ROMANINO TRA BRAMANTINO E TIZIANO: LA GIOVINEZZA E LA PRIMA MATURITÀ

Tra i capitoli della storia dell’arte italiana, quello che ha per protagonista Girolamo Romanino è senz’altro uno dei più avvincenti e appassionanti, tanto da poter essere individuato come paradigma per seguire l’evoluzione di quel movimento anticlassico che, all’aprirsi del Cinquecento, ha investito come un terremoto l’intera valle del Po, coinvolgendo, tra gli altri, artisti quali i cremonesi Giovan Francesco Bembo e Altobello Melone(1).

Francesco Ceretti

Niccolò Orsini, conte di Pitigliano (1508-1509 circa); Brescia, Pinacoteca Tosio Martinengo.
Niccolò Orsini, conte di Pitigliano (1508-1509 circa); Brescia, Pinacoteca Tosio Martinengo.

L’inizio della vicenda di Girolamo Romani cade a Brescia, alla metà degli anni Ottanta del Quattrocento, in un contesto dominato dalla produzione dell’ormai anziano Vincenzo Foppa, padre del Rinascimento bresciano.
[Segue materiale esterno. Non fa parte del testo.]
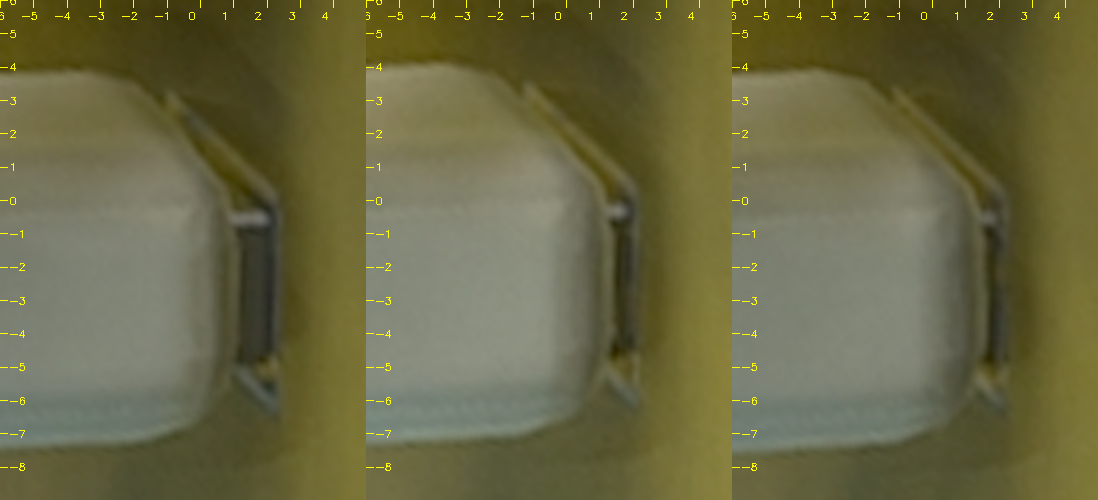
Sebbene non si conosca la data esatta della nascita di Romanino, grazie alle polizze d’estimo è possibile stabilire con sicurezza che Girolamo nacque tra il 1484 e il 1487, a Brescia, come suggeriscono i tanti documenti in cui il maestro è detto «Brixiensis», «Brixianus» o «de Brixia».
L’attività del giovane Romanino trova la sua prima testimonianza cronologicamente accertabile nel ciclo di affreschi eseguito nel palazzo del celebre condottiero Niccolò Orsini, il potente conte di Pitigliano, a Ghedi, nelle campagne bresciane; un ciclo completato al principio del 1509 e oggi conservato in stato frammentario tra lo Szépmu˝vészeti Múzeum di Budapest, la Pinacoteca Tosio Martinengo di Brescia e la Fondazione Ugo da Como di Lonato del Garda.
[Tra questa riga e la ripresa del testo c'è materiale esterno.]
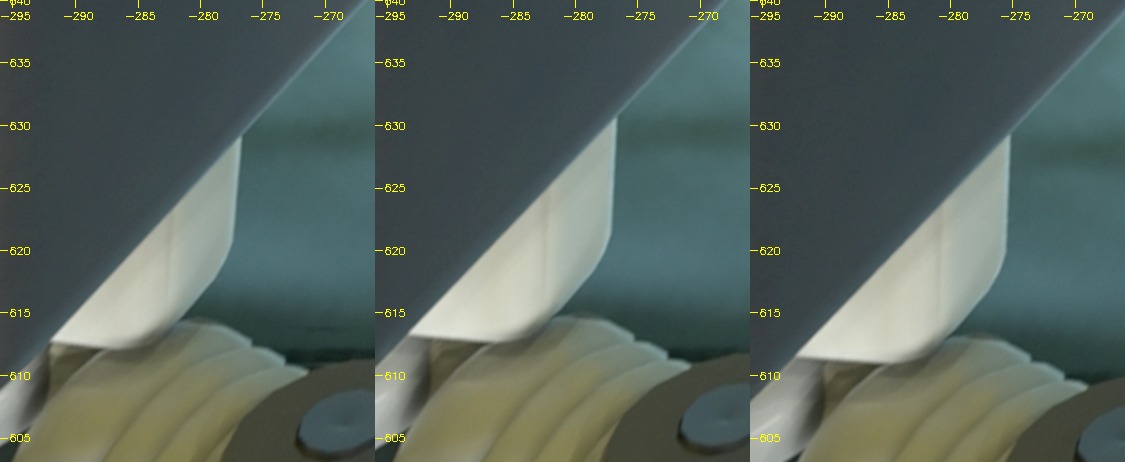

(1) F. Frangi, Per un percorso di Romanino, oggi, in Romanino. Un pittore in rivolta nel Rinascimento italiano, catalogo della mostra (Trento, Museo castello del Buonconsiglio, 29 luglio - 29 ottobre 2006), a cura di L. Camerlengo, E. Chini, F. Frangi e F. De Gramatica, Cinisello Balsamo 2006, pp. 14-47.